Tierra protegida, tierra violentada
“El paso de Reserva Forestal a Parque Nacional no cambiará las cosas. Ambas figuras —que dan jurídicamente protección a esos espacios— seguirían expuestas a las agresiones de una actividad a la que no se le ha puesto control o se ha tratado con lenidad; tal vez se desconoce la gravedad del problema o quizás se tolera con fines demagógicos”, así opina Humberto Silva Cubillán, General (R) de Brigada de la Guardia Nacional y especialista en Derecho Ambiental. En los 90´s fue director de la Guardería Ambiental y jefe del Comando Regional N°8, con jurisdicción en Bolívar, Delta Amacuro y parte de Monagas.

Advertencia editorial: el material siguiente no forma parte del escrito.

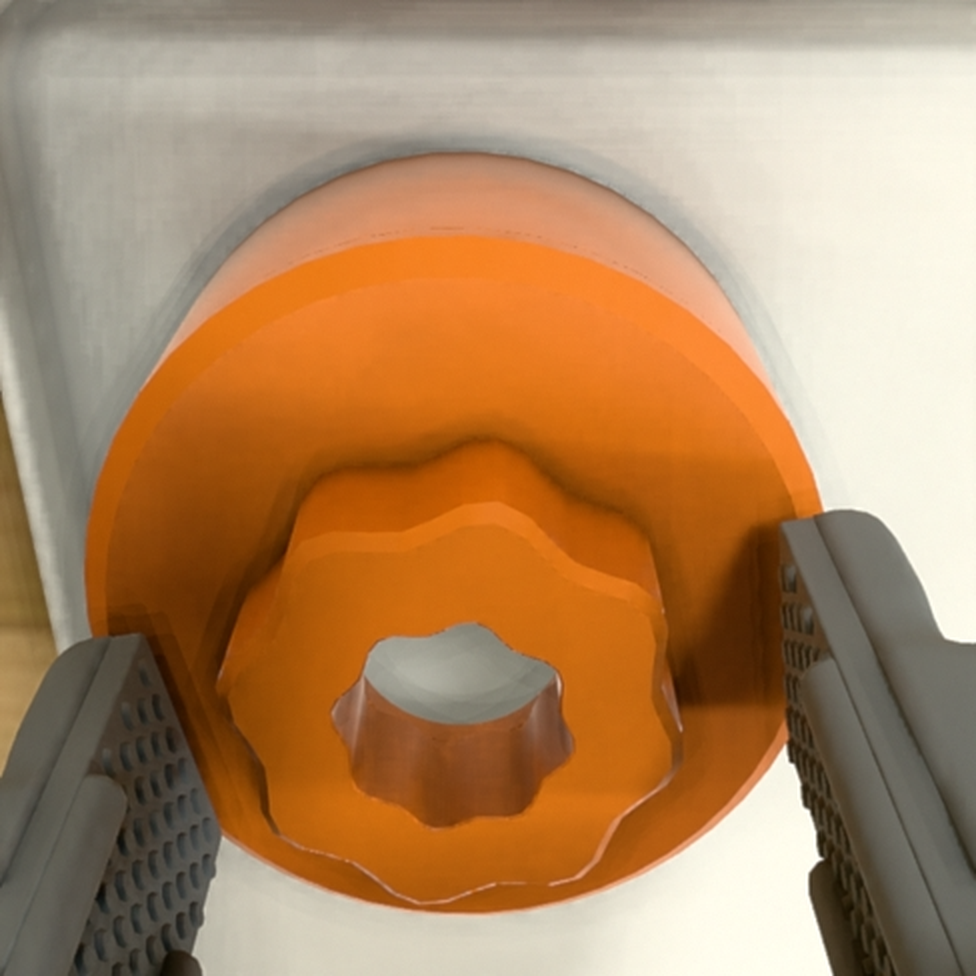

Como militar, asegura que “corrupción y política son ingredientes que subyacen tras la minería ilegal, fenómeno difícil de controlar por la inmensidad del territorio y los siempre exiguos recursos logísticos y operacionales”. Trajeado de jurista, Silva Cubillán concluye con una sentencia pavorosa. “La cuenca del Caura, con su Reserva Forestal, es la dolorosa realidad de un país donde las leyes, allí la Penal del Ambiente, no pasan de ser más que parte de un arsenal interminable de normas y reglamentos que no se cumplen”. Sobre las penalidades previstas, multas y privación de libertad contra quienes cometan crímenes ambientales, apenas atina a comentar: “…Tanto como irrisorias, desconocemos si han sido aplicadas en alguna ocasión”.